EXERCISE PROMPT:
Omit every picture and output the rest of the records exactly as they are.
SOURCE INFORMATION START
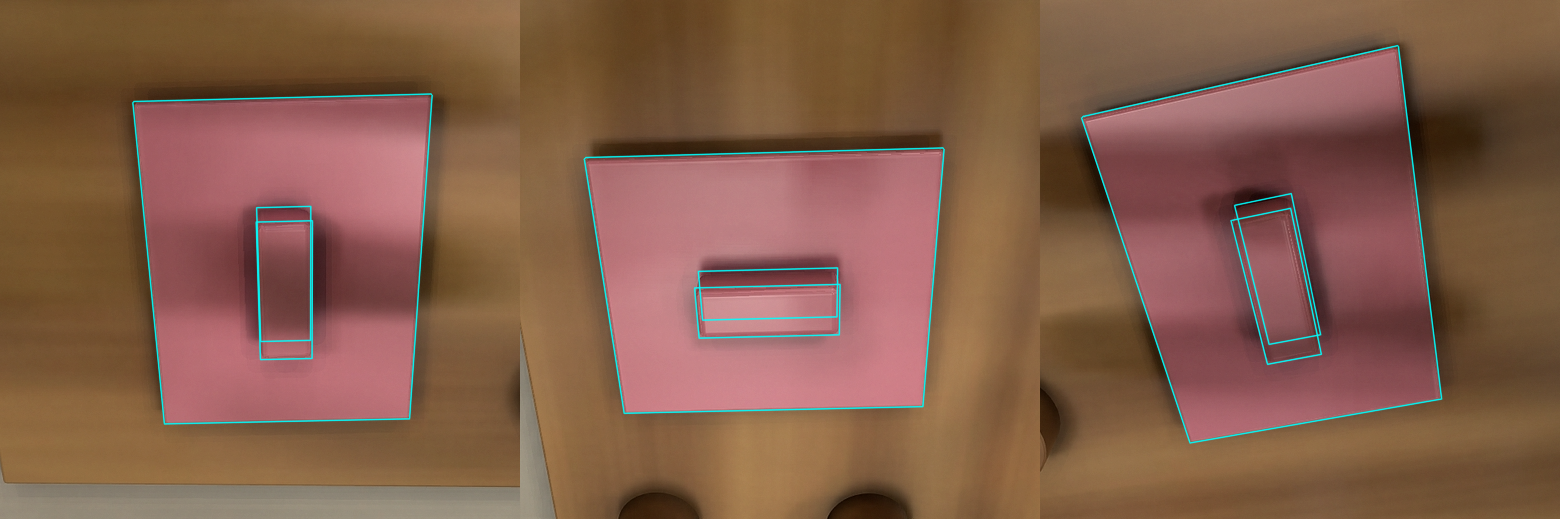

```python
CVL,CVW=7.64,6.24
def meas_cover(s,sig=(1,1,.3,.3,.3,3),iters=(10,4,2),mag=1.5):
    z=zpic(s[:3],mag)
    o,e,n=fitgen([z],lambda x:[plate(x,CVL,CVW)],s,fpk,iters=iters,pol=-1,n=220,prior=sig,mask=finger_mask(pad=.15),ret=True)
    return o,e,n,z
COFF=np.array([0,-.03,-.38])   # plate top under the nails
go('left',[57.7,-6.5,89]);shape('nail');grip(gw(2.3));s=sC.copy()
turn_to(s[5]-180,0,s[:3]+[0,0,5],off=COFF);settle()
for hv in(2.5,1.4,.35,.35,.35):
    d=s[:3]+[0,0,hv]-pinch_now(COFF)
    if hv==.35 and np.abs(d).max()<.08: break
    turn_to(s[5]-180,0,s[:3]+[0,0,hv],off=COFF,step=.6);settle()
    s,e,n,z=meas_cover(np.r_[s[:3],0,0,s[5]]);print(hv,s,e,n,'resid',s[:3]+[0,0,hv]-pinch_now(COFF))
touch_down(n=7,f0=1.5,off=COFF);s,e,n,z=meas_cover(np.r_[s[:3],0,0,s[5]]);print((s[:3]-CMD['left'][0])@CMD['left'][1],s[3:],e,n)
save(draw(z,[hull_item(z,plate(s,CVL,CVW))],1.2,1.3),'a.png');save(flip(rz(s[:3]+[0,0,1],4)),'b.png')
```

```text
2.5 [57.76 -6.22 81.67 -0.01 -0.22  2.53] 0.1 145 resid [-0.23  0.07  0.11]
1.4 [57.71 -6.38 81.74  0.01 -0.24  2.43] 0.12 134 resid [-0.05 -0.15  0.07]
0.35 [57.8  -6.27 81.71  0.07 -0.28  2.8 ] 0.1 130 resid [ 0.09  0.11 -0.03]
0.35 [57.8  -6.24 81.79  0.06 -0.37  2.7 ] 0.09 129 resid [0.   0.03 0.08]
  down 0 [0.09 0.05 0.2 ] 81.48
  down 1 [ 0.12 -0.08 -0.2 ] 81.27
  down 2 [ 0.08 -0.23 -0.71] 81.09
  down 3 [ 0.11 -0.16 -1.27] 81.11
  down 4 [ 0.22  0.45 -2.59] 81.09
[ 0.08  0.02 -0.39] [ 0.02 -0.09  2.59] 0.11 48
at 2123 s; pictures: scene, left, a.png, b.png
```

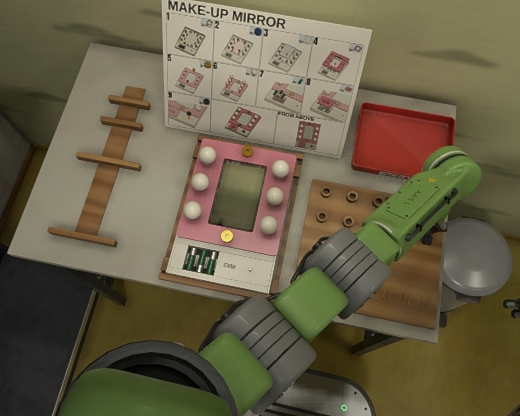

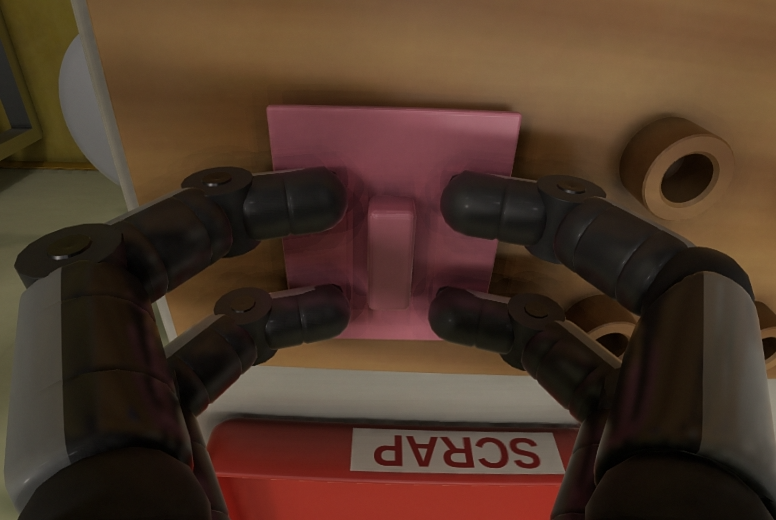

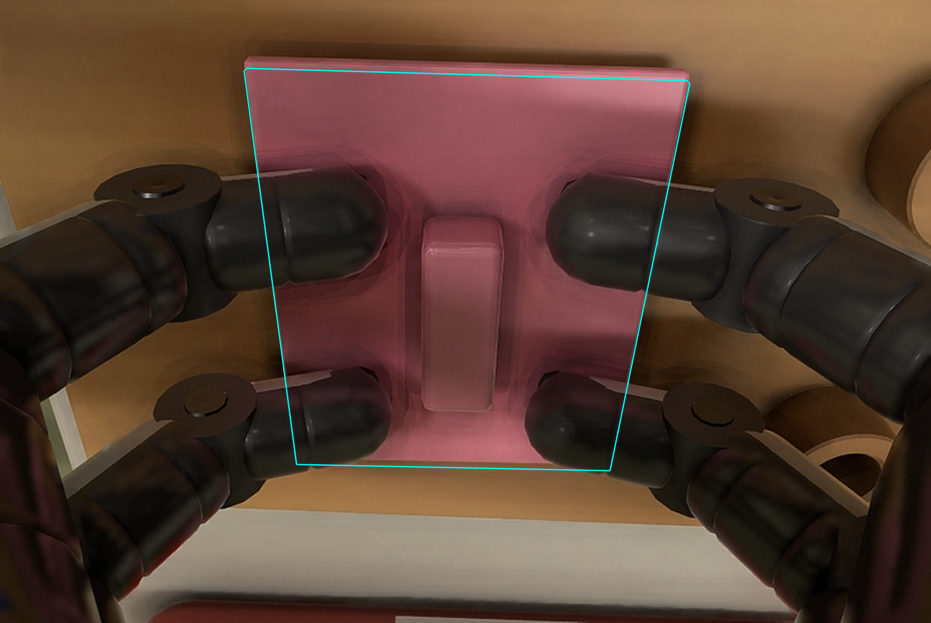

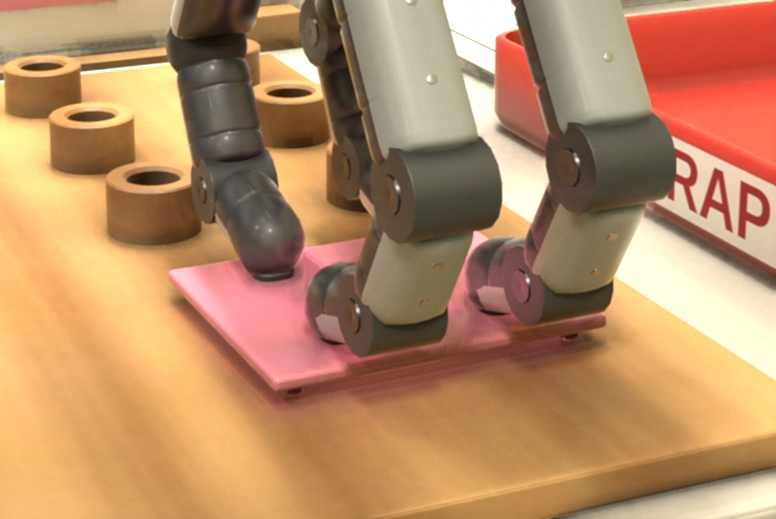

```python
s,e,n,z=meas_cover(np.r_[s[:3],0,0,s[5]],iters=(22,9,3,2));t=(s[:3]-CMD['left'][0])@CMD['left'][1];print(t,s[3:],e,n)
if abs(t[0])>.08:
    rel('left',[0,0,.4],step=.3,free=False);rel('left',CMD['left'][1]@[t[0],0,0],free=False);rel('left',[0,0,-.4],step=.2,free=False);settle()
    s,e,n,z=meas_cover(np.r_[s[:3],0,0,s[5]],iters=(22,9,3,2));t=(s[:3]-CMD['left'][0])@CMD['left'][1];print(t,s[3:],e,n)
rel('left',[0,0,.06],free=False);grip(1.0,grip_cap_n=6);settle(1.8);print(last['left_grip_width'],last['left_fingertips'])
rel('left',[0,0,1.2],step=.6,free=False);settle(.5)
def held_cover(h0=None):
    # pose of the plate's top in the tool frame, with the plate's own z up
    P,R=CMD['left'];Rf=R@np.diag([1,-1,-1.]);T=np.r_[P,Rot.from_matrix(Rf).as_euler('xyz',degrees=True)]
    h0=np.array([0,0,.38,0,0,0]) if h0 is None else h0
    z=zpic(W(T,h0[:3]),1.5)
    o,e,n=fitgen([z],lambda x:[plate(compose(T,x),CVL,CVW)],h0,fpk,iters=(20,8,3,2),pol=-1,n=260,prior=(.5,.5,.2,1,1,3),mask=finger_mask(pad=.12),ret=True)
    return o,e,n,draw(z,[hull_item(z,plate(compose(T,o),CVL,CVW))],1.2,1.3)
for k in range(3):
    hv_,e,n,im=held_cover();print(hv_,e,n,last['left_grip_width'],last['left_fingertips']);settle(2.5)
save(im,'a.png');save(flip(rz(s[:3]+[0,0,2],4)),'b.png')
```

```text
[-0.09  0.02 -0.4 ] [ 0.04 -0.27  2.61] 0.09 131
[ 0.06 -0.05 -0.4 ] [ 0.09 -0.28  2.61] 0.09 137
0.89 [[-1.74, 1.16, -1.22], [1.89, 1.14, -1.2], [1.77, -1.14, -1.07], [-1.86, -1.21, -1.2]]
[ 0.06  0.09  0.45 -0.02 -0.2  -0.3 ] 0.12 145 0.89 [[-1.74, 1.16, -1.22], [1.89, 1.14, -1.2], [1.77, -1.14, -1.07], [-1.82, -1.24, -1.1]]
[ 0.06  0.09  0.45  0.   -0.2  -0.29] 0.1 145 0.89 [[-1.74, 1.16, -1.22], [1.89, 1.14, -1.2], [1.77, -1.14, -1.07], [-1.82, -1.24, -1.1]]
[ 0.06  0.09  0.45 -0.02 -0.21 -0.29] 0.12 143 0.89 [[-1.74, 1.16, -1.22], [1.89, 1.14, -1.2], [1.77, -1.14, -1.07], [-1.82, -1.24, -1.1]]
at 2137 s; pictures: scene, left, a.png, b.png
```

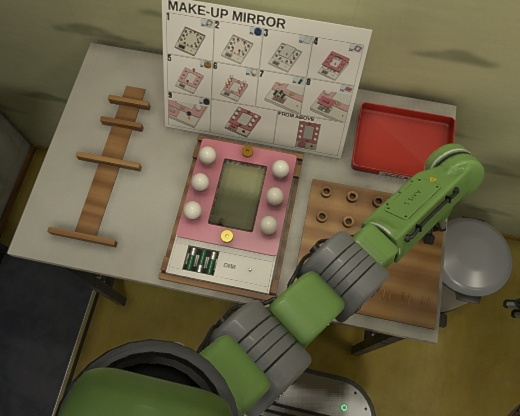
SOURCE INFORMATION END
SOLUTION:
```python
CVL,CVW=7.64,6.24
def meas_cover(s,sig=(1,1,.3,.3,.3,3),iters=(10,4,2),mag=1.5):
    z=zpic(s[:3],mag)
    o,e,n=fitgen([z],lambda x:[plate(x,CVL,CVW)],s,fpk,iters=iters,pol=-1,n=220,prior=sig,mask=finger_mask(pad=.15),ret=True)
    return o,e,n,z
COFF=np.array([0,-.03,-.38])   # plate top under the nails
go('left',[57.7,-6.5,89]);shape('nail');grip(gw(2.3));s=sC.copy()
turn_to(s[5]-180,0,s[:3]+[0,0,5],off=COFF);settle()
for hv in(2.5,1.4,.35,.35,.35):
    d=s[:3]+[0,0,hv]-pinch_now(COFF)
    if hv==.35 and np.abs(d).max()<.08: break
    turn_to(s[5]-180,0,s[:3]+[0,0,hv],off=COFF,step=.6);settle()
    s,e,n,z=meas_cover(np.r_[s[:3],0,0,s[5]]);print(hv,s,e,n,'resid',s[:3]+[0,0,hv]-pinch_now(COFF))
touch_down(n=7,f0=1.5,off=COFF);s,e,n,z=meas_cover(np.r_[s[:3],0,0,s[5]]);print((s[:3]-CMD['left'][0])@CMD['left'][1],s[3:],e,n)
save(draw(z,[hull_item(z,plate(s,CVL,CVW))],1.2,1.3),'a.png');save(flip(rz(s[:3]+[0,0,1],4)),'b.png')
```

```text
2.5 [57.76 -6.22 81.67 -0.01 -0.22  2.53] 0.1 145 resid [-0.23  0.07  0.11]
1.4 [57.71 -6.38 81.74  0.01 -0.24  2.43] 0.12 134 resid [-0.05 -0.15  0.07]
0.35 [57.8  -6.27 81.71  0.07 -0.28  2.8 ] 0.1 130 resid [ 0.09  0.11 -0.03]
0.35 [57.8  -6.24 81.79  0.06 -0.37  2.7 ] 0.09 129 resid [0.   0.03 0.08]
  down 0 [0.09 0.05 0.2 ] 81.48
  down 1 [ 0.12 -0.08 -0.2 ] 81.27
  down 2 [ 0.08 -0.23 -0.71] 81.09
  down 3 [ 0.11 -0.16 -1.27] 81.11
  down 4 [ 0.22  0.45 -2.59] 81.09
[ 0.08  0.02 -0.39] [ 0.02 -0.09  2.59] 0.11 48
at 2123 s; pictures: scene, left, a.png, b.png
```





```python
s,e,n,z=meas_cover(np.r_[s[:3],0,0,s[5]],iters=(22,9,3,2));t=(s[:3]-CMD['left'][0])@CMD['left'][1];print(t,s[3:],e,n)
if abs(t[0])>.08:
    rel('left',[0,0,.4],step=.3,free=False);rel('left',CMD['left'][1]@[t[0],0,0],free=False);rel('left',[0,0,-.4],step=.2,free=False);settle()
    s,e,n,z=meas_cover(np.r_[s[:3],0,0,s[5]],iters=(22,9,3,2));t=(s[:3]-CMD['left'][0])@CMD['left'][1];print(t,s[3:],e,n)
rel('left',[0,0,.06],free=False);grip(1.0,grip_cap_n=6);settle(1.8);print(last['left_grip_width'],last['left_fingertips'])
rel('left',[0,0,1.2],step=.6,free=False);settle(.5)
def held_cover(h0=None):
    # pose of the plate's top in the tool frame, with the plate's own z up
    P,R=CMD['left'];Rf=R@np.diag([1,-1,-1.]);T=np.r_[P,Rot.from_matrix(Rf).as_euler('xyz',degrees=True)]
    h0=np.array([0,0,.38,0,0,0]) if h0 is None else h0
    z=zpic(W(T,h0[:3]),1.5)
    o,e,n=fitgen([z],lambda x:[plate(compose(T,x),CVL,CVW)],h0,fpk,iters=(20,8,3,2),pol=-1,n=260,prior=(.5,.5,.2,1,1,3),mask=finger_mask(pad=.12),ret=True)
    return o,e,n,draw(z,[hull_item(z,plate(compose(T,o),CVL,CVW))],1.2,1.3)
for k in range(3):
    hv_,e,n,im=held_cover();print(hv_,e,n,last['left_grip_width'],last['left_fingertips']);settle(2.5)
save(im,'a.png');save(flip(rz(s[:3]+[0,0,2],4)),'b.png')
```

```text
[-0.09  0.02 -0.4 ] [ 0.04 -0.27  2.61] 0.09 131
[ 0.06 -0.05 -0.4 ] [ 0.09 -0.28  2.61] 0.09 137
0.89 [[-1.74, 1.16, -1.22], [1.89, 1.14, -1.2], [1.77, -1.14, -1.07], [-1.86, -1.21, -1.2]]
[ 0.06  0.09  0.45 -0.02 -0.2  -0.3 ] 0.12 145 0.89 [[-1.74, 1.16, -1.22], [1.89, 1.14, -1.2], [1.77, -1.14, -1.07], [-1.82, -1.24, -1.1]]
[ 0.06  0.09  0.45  0.   -0.2  -0.29] 0.1 145 0.89 [[-1.74, 1.16, -1.22], [1.89, 1.14, -1.2], [1.77, -1.14, -1.07], [-1.82, -1.24, -1.1]]
[ 0.06  0.09  0.45 -0.02 -0.21 -0.29] 0.12 143 0.89 [[-1.74, 1.16, -1.22], [1.89, 1.14, -1.2], [1.77, -1.14, -1.07], [-1.82, -1.24, -1.1]]
at 2137 s; pictures: scene, left, a.png, b.png
```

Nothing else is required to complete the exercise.